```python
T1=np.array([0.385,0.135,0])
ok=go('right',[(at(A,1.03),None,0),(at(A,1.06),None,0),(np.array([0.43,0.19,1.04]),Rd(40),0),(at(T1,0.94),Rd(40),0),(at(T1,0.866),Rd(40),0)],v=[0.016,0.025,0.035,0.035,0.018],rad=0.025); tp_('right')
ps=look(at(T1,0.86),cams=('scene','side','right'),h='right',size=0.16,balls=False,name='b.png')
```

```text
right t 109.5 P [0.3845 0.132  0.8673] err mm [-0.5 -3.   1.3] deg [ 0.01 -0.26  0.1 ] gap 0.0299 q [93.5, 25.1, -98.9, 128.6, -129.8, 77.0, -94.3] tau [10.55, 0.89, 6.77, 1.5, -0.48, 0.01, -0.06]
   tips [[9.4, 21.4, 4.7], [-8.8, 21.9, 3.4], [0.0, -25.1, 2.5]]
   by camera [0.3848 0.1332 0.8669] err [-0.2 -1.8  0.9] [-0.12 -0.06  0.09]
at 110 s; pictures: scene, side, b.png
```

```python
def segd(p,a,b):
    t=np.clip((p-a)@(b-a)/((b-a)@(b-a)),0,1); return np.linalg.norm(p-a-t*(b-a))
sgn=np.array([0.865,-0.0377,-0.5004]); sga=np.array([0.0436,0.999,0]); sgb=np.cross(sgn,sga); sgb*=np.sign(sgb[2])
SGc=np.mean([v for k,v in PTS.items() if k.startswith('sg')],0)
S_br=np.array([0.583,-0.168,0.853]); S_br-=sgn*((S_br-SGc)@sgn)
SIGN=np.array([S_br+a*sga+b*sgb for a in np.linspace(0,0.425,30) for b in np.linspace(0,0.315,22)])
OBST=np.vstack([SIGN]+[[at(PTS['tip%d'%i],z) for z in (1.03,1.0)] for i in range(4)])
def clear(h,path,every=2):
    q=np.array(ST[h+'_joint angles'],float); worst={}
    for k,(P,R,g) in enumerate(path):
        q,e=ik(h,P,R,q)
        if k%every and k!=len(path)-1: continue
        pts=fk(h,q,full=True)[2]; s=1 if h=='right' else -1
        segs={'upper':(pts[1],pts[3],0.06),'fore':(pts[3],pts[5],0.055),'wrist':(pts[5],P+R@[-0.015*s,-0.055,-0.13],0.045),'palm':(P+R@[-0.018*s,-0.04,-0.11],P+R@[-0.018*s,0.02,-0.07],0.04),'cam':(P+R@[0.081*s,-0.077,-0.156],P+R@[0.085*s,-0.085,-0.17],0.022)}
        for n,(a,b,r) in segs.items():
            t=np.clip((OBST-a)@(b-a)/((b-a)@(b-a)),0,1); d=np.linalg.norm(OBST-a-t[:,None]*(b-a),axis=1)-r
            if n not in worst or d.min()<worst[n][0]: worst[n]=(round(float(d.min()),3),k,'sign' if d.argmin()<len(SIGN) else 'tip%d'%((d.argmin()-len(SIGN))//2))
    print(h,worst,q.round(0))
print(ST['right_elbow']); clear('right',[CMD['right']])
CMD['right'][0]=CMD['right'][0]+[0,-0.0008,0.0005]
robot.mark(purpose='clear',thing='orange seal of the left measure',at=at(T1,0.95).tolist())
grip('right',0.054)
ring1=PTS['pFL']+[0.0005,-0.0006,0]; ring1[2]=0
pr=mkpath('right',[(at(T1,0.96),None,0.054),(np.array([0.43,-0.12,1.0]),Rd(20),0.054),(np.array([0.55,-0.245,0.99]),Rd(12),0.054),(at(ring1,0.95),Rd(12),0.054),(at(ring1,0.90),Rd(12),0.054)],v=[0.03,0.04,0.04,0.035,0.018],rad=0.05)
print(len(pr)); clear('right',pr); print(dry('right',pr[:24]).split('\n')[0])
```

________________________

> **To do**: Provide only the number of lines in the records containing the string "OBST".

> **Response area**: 2